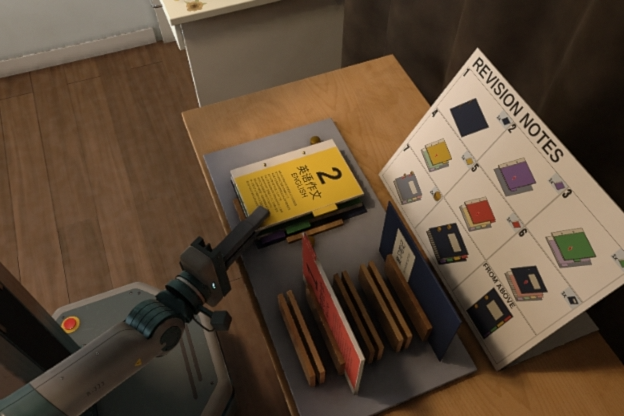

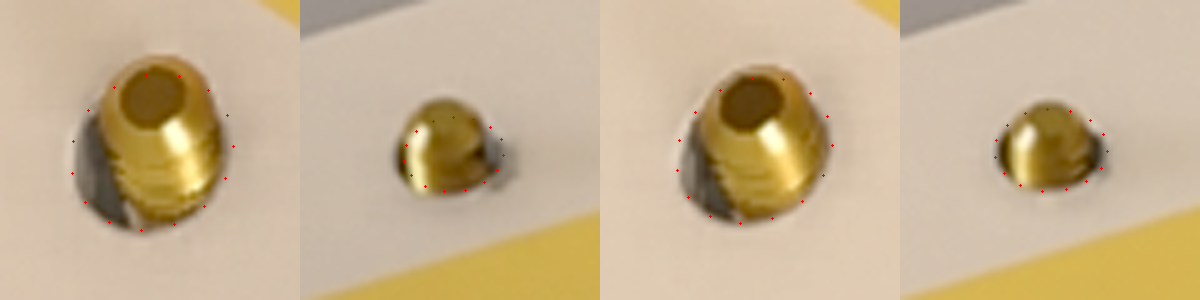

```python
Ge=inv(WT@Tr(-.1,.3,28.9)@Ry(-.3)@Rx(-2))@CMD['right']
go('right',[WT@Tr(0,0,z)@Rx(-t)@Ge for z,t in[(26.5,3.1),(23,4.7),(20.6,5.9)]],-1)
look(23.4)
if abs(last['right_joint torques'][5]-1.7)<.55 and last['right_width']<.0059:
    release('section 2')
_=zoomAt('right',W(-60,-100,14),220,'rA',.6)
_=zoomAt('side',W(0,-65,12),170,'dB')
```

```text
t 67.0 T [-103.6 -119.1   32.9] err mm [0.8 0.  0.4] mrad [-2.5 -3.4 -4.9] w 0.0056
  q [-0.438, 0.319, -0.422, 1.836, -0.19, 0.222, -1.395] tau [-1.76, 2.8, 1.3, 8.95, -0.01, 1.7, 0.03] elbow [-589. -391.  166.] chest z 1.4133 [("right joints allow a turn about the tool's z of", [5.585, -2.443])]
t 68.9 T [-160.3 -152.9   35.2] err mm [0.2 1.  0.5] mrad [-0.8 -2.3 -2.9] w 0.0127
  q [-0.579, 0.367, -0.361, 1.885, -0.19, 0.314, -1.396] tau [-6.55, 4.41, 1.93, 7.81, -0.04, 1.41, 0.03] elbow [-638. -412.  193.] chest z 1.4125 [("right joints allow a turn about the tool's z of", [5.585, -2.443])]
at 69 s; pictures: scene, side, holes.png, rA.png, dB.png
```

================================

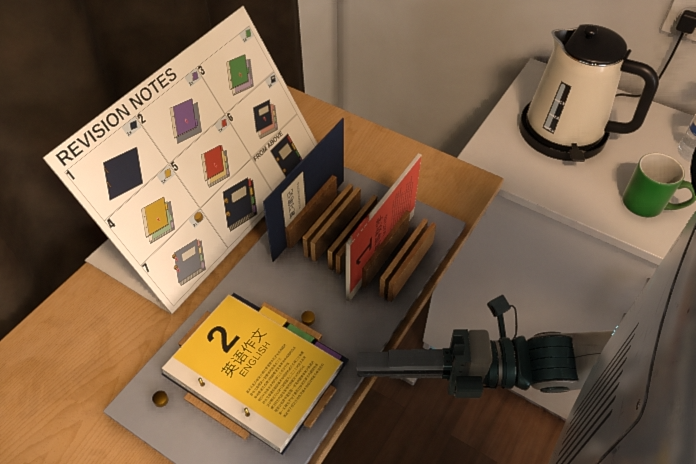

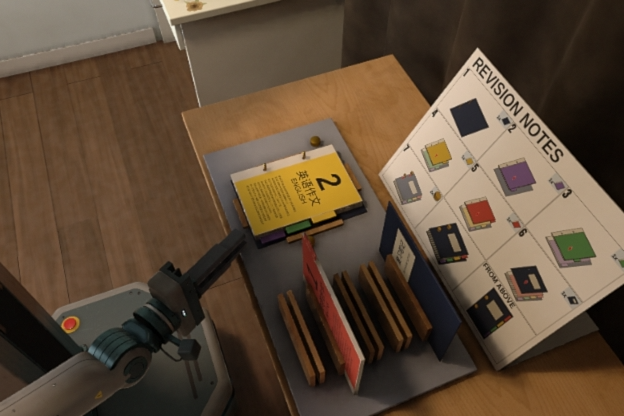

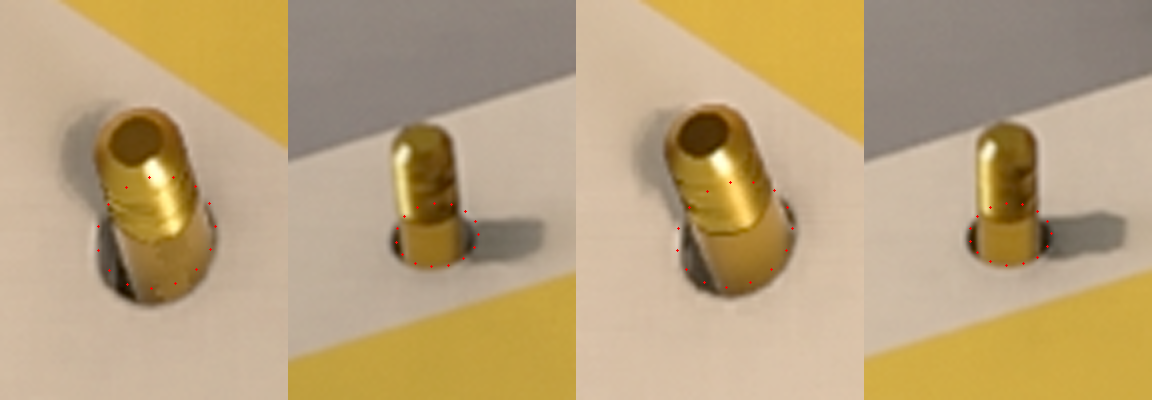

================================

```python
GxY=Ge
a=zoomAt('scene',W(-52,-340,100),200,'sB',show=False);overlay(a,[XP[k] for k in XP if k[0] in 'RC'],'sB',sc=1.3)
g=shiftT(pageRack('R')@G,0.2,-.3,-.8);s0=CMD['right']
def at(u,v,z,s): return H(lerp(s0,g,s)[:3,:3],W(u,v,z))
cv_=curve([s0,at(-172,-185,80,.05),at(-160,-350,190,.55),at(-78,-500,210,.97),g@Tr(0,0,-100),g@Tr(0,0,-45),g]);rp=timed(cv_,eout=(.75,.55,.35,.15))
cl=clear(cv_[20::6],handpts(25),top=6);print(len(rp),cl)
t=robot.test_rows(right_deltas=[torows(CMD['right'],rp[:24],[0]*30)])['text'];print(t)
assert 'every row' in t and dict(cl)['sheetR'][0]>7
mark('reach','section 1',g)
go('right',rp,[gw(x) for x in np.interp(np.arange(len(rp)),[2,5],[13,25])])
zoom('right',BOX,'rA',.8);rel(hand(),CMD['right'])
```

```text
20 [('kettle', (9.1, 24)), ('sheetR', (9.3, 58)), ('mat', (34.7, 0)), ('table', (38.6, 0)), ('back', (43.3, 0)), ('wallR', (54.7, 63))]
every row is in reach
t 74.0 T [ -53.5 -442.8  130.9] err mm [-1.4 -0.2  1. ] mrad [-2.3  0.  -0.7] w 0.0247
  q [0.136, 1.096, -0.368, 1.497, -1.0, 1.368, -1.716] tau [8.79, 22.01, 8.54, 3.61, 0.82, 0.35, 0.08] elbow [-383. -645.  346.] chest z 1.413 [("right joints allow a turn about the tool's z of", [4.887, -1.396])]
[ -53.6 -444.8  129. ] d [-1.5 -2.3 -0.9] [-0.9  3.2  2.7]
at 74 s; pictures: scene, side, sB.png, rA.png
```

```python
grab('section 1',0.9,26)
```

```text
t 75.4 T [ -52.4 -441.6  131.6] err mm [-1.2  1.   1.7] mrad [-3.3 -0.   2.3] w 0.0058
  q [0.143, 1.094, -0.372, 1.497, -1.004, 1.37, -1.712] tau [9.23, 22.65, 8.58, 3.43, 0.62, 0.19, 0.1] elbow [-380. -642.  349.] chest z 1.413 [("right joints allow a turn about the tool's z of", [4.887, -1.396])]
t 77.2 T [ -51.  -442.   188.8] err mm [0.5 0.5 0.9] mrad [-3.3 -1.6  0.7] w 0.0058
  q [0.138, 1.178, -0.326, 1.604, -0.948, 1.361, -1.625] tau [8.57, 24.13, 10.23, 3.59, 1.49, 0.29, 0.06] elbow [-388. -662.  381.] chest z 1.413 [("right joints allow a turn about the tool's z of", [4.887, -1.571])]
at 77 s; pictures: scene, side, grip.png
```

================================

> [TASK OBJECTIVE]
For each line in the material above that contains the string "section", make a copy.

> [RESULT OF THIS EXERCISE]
    release('section 2')
mark('reach','section 1',g)
grab('section 1',0.9,26)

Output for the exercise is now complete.